E este primado pode harmonizar-se com o fato de a Constituição de um Estado conter um preceito por força do qual o Direito internacional geral deve valer como parte integrante da ordem jurídica estadual. Se se parte da validade do Direito internacional, que não exige qualquer reconhecimento por parte do Estado, o mencionado preceito constitucional significa não que o Direito internacional seja posto em vigor relativamente ao respectivo Estado, mas que ele é – através de uma cláusula geral – transformado em Direito estadual. Tal transformação é necessária quando os órgãos do Estado, especialmente os seus tribunais, apenas sejam autorizados, segundo a Constituição, a aplicar Direito estadual, e, portanto, somente possam aplicar o Direito internacional quando o seu conteúdo tenha revestido a forma do Direito estadual – forma de lei, forma de decreto -, isto é, seja transformado em Direito estadual. Se, na falta de uma tal transformação, não pode ser aplicada, num caso concreto, uma norma de Direito internacional que a esse caso se refira, isso significa, quando se parta da validade do Direito internacional, não que esta norma do Direito internacional não tenha qualquer validade em relação ao Estado, mas apenas que, quando ela não é aplicada e, consequentemente, o Direito internacional é violado pela conduta do Estado, este se expõe à sanção que o Direito internacional estatui como consequência de tal conduta. (KELSEEN, 1960, p.374)
Do primado da ordem jurídica internacional, o Estado-nação mantem sua soberania espacial e temporal, exatamente por ser reconhecido como tal pela ordem jurídica internacional (hierarquicamente superior à ordem jurídica estadual), pois, a partir desse reconhecimento é que é determinado que esse Estado não será juridicamente subordinado a nenhum outro Estado nacional. O Direito Internacional determina o fundamento de validade da ordem jurídica estadual:
Se partimos do Direito internacional como uma ordem jurídica válida, o conceito de Estado não pode ser definido sem referência ao Direito internacional. Visto desta posição, ele é uma ordem jurídica parcial, imediata em face do Direito internacional, relativamente centralizada, com um domínio de validade territorial e temporal jurídico-internacionalmente limitado e, relativamente à esfera de validade material, com uma pretensão à totalidade (Totalitätsanspruch) apenas limitada pela reserva do Direito internacional. (KELSEN, 1960, p. 377)

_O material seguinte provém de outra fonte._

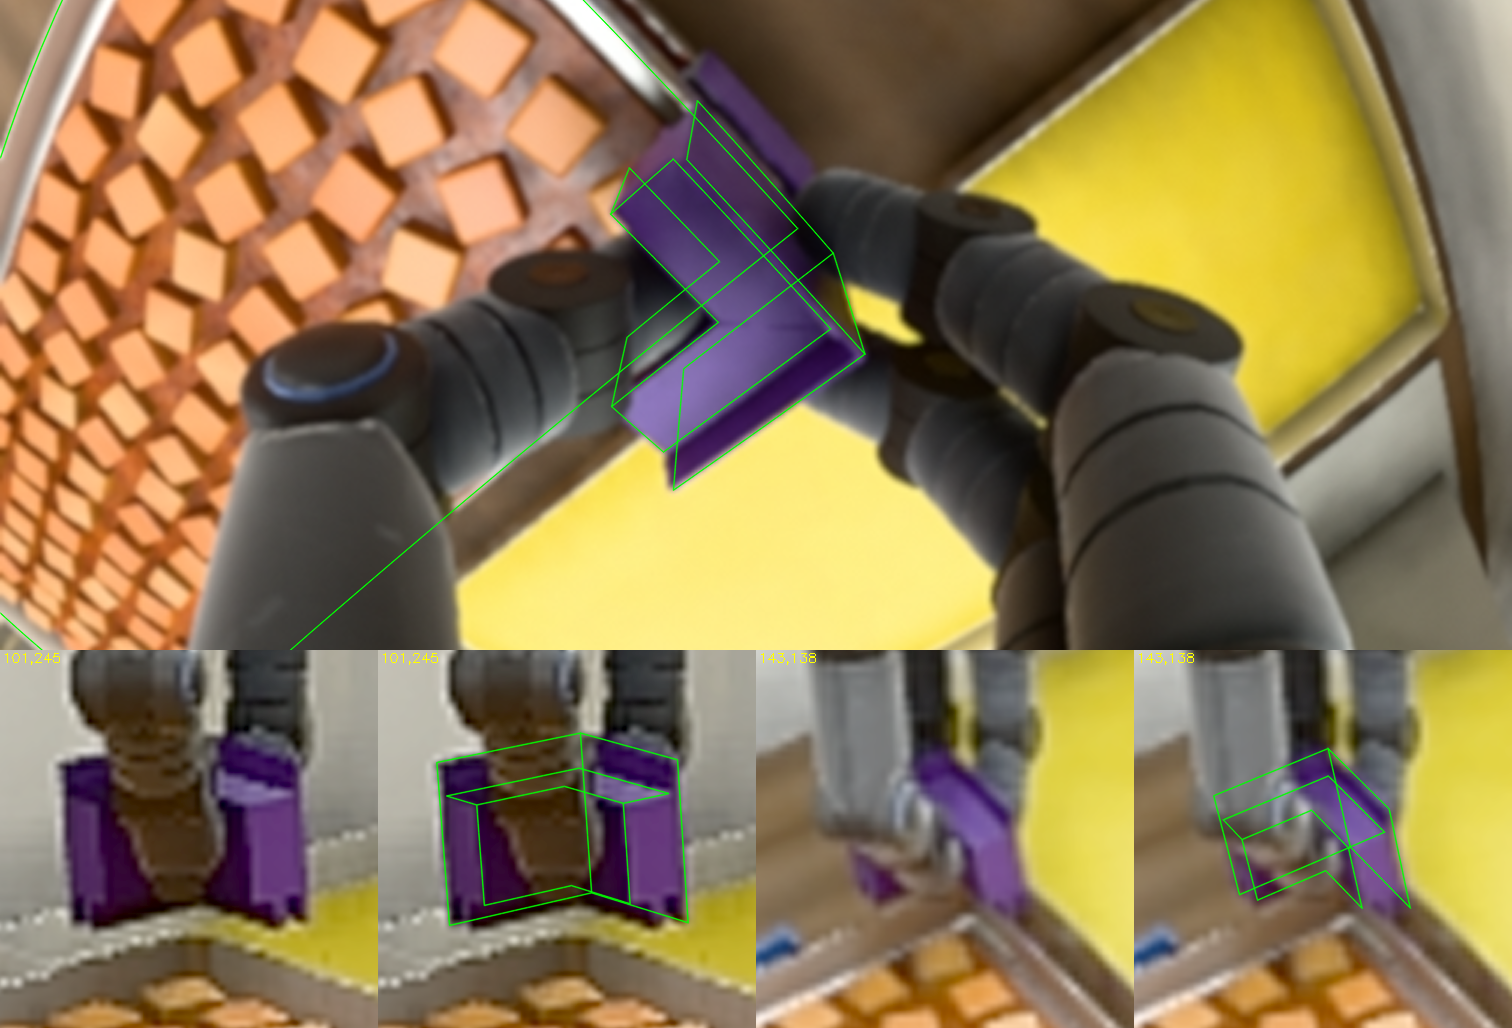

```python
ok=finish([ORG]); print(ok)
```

Entretanto, o Direito Internacional define o fundamento de validade de toda a ordem jurídica estadual mesmo quando é uma parte integrante dessa ordem jurídica estadual (o pensamento aqui deixado de que “o Estado que reconhece o Direito internacional submete-se, por isso mesmo, ao Direito internacional”, reforça a ideia de que o Estado que reconheceu o Direito internacional não pode alegar que alguma norma do Direito internacional feriu sua soberania, haja vista o Direito internacional já estar inserido na ordem jurídica estadual desse Estado e por isso mesmo “a parte desta ordem jurídica estadual que representa o Direito internacional situa-se acima da parte que representa uma ordem jurídica estadual em sentido estrito”):
O Direito internacional, que forma uma parte integrante desta ordem jurídica estadual, determina, através do seu princípio da efetividade, o fundamento de validade de toda ordem jurídica estadual, tanto daquela que não é o ponto de partida da construção como também daquela que o é e que, por isso, tem o Direito internacional como sua parte integrante. Mas, neste último caso, ele – como parte integrante da ordem jurídica estadual em sentido lato – desempenha esta função com referência à ordem jurídica estadual em sentido estrito. Em consequência disso, a relação das duas partes constitutivas desta ordem jurídica estadual em sentido amplo não deve ser considerada como uma relação de coordenação mas como relação de supra-infra-ordenação. A parte desta ordem jurídica estadual que representa o Direito internacional situa-se acima da parte que representa uma ordem jurídica estadual em sentido estrito. Figuradamente, exprime-se isso dizendo: o Estado que reconhece o Direito internacional submete-se, por isso mesmo, ao Direito internacional. (KELSEN, 1960, p. 379)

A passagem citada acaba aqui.